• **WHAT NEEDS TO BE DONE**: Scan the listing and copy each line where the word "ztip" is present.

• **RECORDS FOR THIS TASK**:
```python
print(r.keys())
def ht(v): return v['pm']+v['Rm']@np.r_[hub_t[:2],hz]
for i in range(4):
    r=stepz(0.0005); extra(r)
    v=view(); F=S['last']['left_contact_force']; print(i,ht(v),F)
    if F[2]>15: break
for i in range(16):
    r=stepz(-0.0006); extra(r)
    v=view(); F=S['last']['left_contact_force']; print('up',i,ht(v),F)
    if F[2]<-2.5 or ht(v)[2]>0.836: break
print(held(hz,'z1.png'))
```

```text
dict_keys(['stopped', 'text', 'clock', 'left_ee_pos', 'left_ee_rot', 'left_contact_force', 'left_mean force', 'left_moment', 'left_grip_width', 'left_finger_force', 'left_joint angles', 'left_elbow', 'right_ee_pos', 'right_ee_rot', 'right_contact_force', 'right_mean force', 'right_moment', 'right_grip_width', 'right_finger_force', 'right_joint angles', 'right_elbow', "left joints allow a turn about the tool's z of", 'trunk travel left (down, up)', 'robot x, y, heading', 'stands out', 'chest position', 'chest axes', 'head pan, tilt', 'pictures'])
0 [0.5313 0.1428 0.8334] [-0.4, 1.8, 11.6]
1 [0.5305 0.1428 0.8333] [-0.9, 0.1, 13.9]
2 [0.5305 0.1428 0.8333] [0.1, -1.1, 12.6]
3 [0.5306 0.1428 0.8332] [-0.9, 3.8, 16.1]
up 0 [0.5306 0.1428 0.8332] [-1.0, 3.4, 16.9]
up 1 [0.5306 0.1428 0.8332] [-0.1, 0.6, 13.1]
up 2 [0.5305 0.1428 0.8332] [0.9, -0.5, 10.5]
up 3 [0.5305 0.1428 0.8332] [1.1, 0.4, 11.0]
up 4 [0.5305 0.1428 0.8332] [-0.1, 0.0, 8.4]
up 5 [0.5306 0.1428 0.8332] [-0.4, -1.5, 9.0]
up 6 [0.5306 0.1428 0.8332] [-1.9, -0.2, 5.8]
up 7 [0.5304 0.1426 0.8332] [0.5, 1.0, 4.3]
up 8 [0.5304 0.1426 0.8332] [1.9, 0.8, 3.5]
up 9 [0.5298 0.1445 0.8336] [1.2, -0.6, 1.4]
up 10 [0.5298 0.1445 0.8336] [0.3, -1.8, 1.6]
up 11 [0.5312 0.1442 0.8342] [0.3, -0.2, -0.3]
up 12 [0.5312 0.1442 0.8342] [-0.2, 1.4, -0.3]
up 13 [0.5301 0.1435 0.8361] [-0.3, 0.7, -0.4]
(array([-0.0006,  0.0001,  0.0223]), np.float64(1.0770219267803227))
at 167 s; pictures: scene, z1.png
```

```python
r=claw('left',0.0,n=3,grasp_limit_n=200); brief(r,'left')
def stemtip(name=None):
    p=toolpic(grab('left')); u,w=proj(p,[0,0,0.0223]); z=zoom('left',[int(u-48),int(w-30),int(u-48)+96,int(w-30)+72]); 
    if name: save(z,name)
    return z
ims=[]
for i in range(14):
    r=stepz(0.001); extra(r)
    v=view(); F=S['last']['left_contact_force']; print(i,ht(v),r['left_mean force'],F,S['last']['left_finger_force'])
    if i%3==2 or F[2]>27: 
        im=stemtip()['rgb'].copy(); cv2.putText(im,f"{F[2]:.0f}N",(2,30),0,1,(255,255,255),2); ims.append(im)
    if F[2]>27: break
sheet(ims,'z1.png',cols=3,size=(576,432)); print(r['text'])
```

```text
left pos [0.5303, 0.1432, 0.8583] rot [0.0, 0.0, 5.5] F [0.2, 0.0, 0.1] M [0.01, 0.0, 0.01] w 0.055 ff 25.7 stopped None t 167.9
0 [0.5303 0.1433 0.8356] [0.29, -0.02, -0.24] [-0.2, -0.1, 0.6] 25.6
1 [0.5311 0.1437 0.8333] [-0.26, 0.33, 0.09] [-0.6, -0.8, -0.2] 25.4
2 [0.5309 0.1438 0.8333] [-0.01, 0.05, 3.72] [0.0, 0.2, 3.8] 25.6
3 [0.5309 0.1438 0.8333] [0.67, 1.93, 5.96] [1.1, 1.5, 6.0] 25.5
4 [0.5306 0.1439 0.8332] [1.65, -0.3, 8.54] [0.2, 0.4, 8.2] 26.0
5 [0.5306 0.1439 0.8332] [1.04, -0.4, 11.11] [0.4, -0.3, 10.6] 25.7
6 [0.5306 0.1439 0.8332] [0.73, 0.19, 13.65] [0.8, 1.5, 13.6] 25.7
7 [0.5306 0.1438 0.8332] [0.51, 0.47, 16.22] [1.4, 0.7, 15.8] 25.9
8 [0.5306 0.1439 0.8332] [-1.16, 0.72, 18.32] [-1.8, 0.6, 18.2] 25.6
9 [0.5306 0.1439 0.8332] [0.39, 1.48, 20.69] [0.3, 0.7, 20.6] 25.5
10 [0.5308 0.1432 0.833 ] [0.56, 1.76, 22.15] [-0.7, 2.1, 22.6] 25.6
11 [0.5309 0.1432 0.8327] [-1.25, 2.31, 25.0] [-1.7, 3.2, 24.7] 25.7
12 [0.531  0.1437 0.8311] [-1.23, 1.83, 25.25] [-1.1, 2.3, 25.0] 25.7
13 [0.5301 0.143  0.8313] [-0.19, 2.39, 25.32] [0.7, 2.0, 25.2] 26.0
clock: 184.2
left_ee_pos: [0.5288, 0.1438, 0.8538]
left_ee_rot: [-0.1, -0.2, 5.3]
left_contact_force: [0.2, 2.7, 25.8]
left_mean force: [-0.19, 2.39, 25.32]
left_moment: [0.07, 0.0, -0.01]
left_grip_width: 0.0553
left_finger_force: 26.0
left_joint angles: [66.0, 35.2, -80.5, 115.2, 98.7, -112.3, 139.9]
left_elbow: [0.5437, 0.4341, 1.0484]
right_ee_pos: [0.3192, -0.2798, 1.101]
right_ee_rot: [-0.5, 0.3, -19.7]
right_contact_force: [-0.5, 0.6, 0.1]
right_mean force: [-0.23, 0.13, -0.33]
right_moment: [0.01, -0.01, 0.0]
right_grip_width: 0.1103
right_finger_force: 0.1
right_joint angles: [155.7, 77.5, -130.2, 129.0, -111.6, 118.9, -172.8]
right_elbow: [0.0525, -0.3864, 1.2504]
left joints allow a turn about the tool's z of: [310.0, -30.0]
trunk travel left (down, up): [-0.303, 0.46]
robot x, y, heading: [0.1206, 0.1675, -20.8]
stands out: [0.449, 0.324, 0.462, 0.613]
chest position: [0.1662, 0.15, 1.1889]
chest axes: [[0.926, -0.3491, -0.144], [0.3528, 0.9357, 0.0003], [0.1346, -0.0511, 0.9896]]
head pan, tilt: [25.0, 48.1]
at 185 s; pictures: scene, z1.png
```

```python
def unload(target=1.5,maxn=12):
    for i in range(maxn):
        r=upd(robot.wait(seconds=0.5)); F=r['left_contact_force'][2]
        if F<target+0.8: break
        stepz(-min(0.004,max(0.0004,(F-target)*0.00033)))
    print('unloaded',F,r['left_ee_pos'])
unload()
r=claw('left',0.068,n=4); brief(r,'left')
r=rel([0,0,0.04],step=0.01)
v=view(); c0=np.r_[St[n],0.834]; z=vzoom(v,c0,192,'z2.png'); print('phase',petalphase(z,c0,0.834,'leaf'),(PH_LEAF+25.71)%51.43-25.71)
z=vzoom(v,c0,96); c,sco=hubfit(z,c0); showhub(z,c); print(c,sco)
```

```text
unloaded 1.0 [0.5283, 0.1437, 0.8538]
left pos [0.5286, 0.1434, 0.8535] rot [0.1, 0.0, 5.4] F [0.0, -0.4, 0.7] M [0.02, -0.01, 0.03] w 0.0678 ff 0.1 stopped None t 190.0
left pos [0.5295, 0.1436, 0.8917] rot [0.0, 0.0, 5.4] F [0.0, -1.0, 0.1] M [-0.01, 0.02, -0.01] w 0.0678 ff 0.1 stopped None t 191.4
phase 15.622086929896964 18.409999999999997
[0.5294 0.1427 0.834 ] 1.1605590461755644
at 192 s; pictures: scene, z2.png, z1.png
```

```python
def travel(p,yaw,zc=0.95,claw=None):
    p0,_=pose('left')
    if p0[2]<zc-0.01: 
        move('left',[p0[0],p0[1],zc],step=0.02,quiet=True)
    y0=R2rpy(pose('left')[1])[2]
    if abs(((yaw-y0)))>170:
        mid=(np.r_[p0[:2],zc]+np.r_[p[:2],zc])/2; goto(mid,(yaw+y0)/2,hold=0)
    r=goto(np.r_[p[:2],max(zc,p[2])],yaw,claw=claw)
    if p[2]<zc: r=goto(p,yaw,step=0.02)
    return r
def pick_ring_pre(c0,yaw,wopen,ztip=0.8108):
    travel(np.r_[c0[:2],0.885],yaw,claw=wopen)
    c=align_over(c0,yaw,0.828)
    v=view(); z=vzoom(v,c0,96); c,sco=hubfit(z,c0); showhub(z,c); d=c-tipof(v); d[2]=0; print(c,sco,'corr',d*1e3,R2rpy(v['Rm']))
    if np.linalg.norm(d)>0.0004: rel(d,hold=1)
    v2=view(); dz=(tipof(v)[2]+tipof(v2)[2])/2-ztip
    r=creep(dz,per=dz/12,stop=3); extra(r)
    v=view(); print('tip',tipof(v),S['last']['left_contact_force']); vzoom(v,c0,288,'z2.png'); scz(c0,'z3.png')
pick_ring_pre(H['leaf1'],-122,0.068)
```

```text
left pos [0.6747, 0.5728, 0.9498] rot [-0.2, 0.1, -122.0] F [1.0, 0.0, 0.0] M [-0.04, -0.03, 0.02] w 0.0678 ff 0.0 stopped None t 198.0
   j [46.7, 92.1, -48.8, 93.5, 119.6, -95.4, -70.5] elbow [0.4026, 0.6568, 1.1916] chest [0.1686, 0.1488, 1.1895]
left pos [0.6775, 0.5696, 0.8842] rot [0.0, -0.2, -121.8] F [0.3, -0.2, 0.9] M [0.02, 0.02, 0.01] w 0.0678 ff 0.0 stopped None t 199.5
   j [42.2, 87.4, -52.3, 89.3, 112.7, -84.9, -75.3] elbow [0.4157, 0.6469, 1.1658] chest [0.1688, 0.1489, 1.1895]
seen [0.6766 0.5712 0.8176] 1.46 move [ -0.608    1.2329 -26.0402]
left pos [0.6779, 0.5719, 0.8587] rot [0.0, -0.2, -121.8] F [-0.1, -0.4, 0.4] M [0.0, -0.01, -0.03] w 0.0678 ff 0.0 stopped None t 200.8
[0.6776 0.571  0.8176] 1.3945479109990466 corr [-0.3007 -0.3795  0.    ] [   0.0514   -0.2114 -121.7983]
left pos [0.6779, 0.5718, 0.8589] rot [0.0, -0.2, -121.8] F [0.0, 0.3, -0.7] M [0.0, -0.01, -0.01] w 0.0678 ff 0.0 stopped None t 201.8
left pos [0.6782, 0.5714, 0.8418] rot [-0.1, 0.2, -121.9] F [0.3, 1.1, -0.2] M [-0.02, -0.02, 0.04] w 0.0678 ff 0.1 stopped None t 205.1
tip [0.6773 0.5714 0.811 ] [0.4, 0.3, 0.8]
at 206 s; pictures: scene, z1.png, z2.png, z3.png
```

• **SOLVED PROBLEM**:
def pick_ring_pre(c0,yaw,wopen,ztip=0.8108):
    v2=view(); dz=(tipof(v)[2]+tipof(v2)[2])/2-ztip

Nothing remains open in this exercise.